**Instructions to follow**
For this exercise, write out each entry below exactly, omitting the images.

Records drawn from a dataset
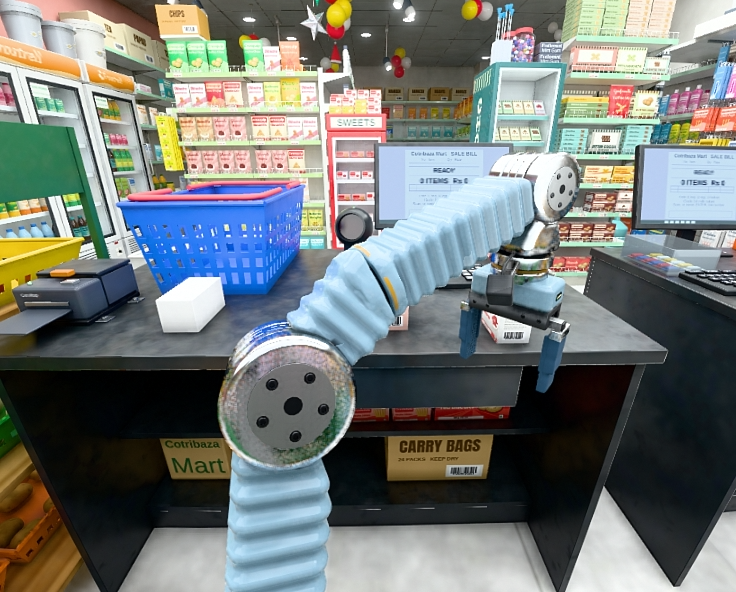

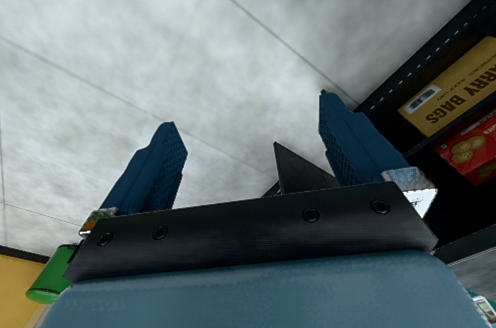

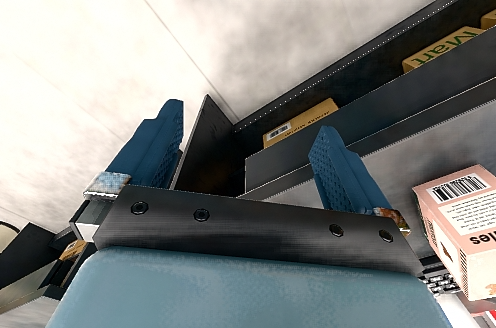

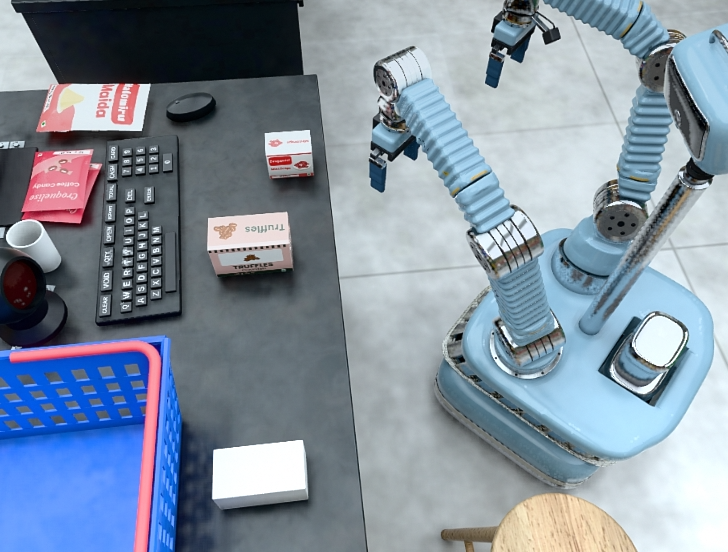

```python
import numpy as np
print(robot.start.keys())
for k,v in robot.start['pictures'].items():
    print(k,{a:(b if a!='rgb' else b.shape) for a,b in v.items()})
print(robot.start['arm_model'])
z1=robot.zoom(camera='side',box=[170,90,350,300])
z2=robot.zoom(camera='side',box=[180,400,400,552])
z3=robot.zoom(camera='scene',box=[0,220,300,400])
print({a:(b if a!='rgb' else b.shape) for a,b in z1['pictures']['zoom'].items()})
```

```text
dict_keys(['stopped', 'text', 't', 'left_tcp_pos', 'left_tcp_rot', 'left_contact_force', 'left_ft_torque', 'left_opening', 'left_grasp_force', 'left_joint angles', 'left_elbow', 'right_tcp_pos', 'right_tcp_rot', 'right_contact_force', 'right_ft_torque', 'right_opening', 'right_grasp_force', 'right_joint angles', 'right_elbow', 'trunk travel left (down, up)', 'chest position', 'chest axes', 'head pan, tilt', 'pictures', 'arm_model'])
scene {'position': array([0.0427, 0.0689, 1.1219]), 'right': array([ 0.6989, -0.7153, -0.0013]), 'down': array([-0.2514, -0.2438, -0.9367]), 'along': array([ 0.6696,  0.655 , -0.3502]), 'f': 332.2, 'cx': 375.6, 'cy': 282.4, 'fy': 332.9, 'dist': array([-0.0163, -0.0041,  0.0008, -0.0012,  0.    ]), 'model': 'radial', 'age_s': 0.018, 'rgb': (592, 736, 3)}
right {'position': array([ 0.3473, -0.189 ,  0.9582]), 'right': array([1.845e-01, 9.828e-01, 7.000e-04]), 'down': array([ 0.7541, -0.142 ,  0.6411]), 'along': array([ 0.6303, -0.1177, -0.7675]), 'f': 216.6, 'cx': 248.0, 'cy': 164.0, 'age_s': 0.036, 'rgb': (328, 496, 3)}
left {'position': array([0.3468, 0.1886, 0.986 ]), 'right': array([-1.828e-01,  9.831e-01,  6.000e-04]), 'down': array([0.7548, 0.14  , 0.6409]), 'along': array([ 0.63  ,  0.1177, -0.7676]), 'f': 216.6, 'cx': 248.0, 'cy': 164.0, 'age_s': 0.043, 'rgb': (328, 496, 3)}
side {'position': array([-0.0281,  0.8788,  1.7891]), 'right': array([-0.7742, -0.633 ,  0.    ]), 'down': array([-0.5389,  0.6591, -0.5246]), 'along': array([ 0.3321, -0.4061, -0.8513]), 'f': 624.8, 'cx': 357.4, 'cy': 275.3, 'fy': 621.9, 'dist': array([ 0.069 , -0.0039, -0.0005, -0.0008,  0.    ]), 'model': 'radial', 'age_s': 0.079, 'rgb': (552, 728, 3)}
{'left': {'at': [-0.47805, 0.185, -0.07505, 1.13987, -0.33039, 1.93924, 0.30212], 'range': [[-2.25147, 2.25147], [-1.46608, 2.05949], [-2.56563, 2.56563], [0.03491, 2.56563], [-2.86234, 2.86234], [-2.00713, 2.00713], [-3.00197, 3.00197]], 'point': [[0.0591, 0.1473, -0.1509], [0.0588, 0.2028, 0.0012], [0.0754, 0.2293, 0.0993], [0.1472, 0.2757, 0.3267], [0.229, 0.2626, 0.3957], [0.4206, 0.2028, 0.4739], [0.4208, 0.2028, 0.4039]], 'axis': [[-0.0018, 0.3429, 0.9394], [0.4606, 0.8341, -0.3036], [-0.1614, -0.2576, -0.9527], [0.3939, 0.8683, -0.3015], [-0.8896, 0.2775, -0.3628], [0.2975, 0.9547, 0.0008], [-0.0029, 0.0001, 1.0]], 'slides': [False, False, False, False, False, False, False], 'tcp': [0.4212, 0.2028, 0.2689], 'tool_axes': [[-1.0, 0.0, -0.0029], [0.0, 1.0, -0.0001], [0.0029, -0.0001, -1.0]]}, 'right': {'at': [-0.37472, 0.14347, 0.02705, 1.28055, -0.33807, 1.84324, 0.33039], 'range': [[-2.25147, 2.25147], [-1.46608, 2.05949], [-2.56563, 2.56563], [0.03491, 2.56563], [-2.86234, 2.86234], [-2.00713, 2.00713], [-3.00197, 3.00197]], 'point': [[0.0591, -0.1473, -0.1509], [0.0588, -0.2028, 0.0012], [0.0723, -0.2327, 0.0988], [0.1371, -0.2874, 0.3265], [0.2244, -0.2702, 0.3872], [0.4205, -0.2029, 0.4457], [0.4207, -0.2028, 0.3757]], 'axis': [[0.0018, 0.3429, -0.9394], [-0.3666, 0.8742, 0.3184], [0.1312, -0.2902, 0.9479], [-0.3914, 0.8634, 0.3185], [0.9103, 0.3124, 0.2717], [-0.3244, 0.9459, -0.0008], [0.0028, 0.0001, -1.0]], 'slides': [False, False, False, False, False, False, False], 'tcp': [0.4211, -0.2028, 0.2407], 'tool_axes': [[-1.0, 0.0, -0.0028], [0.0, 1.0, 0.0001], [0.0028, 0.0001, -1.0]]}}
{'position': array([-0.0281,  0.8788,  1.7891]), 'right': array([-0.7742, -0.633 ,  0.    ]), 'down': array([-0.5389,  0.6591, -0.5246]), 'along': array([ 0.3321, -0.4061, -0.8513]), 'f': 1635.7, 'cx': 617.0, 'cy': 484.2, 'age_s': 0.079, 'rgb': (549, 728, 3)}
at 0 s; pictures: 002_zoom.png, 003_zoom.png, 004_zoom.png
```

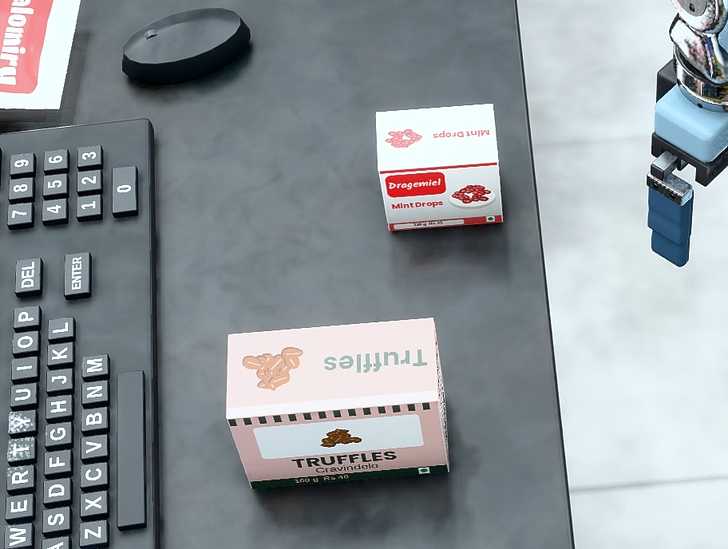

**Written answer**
```python
import numpy as np
print(robot.start.keys())
for k,v in robot.start['pictures'].items():
    print(k,{a:(b if a!='rgb' else b.shape) for a,b in v.items()})
print(robot.start['arm_model'])
z1=robot.zoom(camera='side',box=[170,90,350,300])
z2=robot.zoom(camera='side',box=[180,400,400,552])
z3=robot.zoom(camera='scene',box=[0,220,300,400])
print({a:(b if a!='rgb' else b.shape) for a,b in z1['pictures']['zoom'].items()})
```

```text
dict_keys(['stopped', 'text', 't', 'left_tcp_pos', 'left_tcp_rot', 'left_contact_force', 'left_ft_torque', 'left_opening', 'left_grasp_force', 'left_joint angles', 'left_elbow', 'right_tcp_pos', 'right_tcp_rot', 'right_contact_force', 'right_ft_torque', 'right_opening', 'right_grasp_force', 'right_joint angles', 'right_elbow', 'trunk travel left (down, up)', 'chest position', 'chest axes', 'head pan, tilt', 'pictures', 'arm_model'])
scene {'position': array([0.0427, 0.0689, 1.1219]), 'right': array([ 0.6989, -0.7153, -0.0013]), 'down': array([-0.2514, -0.2438, -0.9367]), 'along': array([ 0.6696,  0.655 , -0.3502]), 'f': 332.2, 'cx': 375.6, 'cy': 282.4, 'fy': 332.9, 'dist': array([-0.0163, -0.0041,  0.0008, -0.0012,  0.    ]), 'model': 'radial', 'age_s': 0.018, 'rgb': (592, 736, 3)}
right {'position': array([ 0.3473, -0.189 ,  0.9582]), 'right': array([1.845e-01, 9.828e-01, 7.000e-04]), 'down': array([ 0.7541, -0.142 ,  0.6411]), 'along': array([ 0.6303, -0.1177, -0.7675]), 'f': 216.6, 'cx': 248.0, 'cy': 164.0, 'age_s': 0.036, 'rgb': (328, 496, 3)}
left {'position': array([0.3468, 0.1886, 0.986 ]), 'right': array([-1.828e-01,  9.831e-01,  6.000e-04]), 'down': array([0.7548, 0.14  , 0.6409]), 'along': array([ 0.63  ,  0.1177, -0.7676]), 'f': 216.6, 'cx': 248.0, 'cy': 164.0, 'age_s': 0.043, 'rgb': (328, 496, 3)}
side {'position': array([-0.0281,  0.8788,  1.7891]), 'right': array([-0.7742, -0.633 ,  0.    ]), 'down': array([-0.5389,  0.6591, -0.5246]), 'along': array([ 0.3321, -0.4061, -0.8513]), 'f': 624.8, 'cx': 357.4, 'cy': 275.3, 'fy': 621.9, 'dist': array([ 0.069 , -0.0039, -0.0005, -0.0008,  0.    ]), 'model': 'radial', 'age_s': 0.079, 'rgb': (552, 728, 3)}
{'left': {'at': [-0.47805, 0.185, -0.07505, 1.13987, -0.33039, 1.93924, 0.30212], 'range': [[-2.25147, 2.25147], [-1.46608, 2.05949], [-2.56563, 2.56563], [0.03491, 2.56563], [-2.86234, 2.86234], [-2.00713, 2.00713], [-3.00197, 3.00197]], 'point': [[0.0591, 0.1473, -0.1509], [0.0588, 0.2028, 0.0012], [0.0754, 0.2293, 0.0993], [0.1472, 0.2757, 0.3267], [0.229, 0.2626, 0.3957], [0.4206, 0.2028, 0.4739], [0.4208, 0.2028, 0.4039]], 'axis': [[-0.0018, 0.3429, 0.9394], [0.4606, 0.8341, -0.3036], [-0.1614, -0.2576, -0.9527], [0.3939, 0.8683, -0.3015], [-0.8896, 0.2775, -0.3628], [0.2975, 0.9547, 0.0008], [-0.0029, 0.0001, 1.0]], 'slides': [False, False, False, False, False, False, False], 'tcp': [0.4212, 0.2028, 0.2689], 'tool_axes': [[-1.0, 0.0, -0.0029], [0.0, 1.0, -0.0001], [0.0029, -0.0001, -1.0]]}, 'right': {'at': [-0.37472, 0.14347, 0.02705, 1.28055, -0.33807, 1.84324, 0.33039], 'range': [[-2.25147, 2.25147], [-1.46608, 2.05949], [-2.56563, 2.56563], [0.03491, 2.56563], [-2.86234, 2.86234], [-2.00713, 2.00713], [-3.00197, 3.00197]], 'point': [[0.0591, -0.1473, -0.1509], [0.0588, -0.2028, 0.0012], [0.0723, -0.2327, 0.0988], [0.1371, -0.2874, 0.3265], [0.2244, -0.2702, 0.3872], [0.4205, -0.2029, 0.4457], [0.4207, -0.2028, 0.3757]], 'axis': [[0.0018, 0.3429, -0.9394], [-0.3666, 0.8742, 0.3184], [0.1312, -0.2902, 0.9479], [-0.3914, 0.8634, 0.3185], [0.9103, 0.3124, 0.2717], [-0.3244, 0.9459, -0.0008], [0.0028, 0.0001, -1.0]], 'slides': [False, False, False, False, False, False, False], 'tcp': [0.4211, -0.2028, 0.2407], 'tool_axes': [[-1.0, 0.0, -0.0028], [0.0, 1.0, 0.0001], [0.0028, 0.0001, -1.0]]}}
{'position': array([-0.0281,  0.8788,  1.7891]), 'right': array([-0.7742, -0.633 ,  0.    ]), 'down': array([-0.5389,  0.6591, -0.5246]), 'along': array([ 0.3321, -0.4061, -0.8513]), 'f': 1635.7, 'cx': 617.0, 'cy': 484.2, 'age_s': 0.079, 'rgb': (549, 728, 3)}
at 0 s; pictures: 002_zoom.png, 003_zoom.png, 004_zoom.png
```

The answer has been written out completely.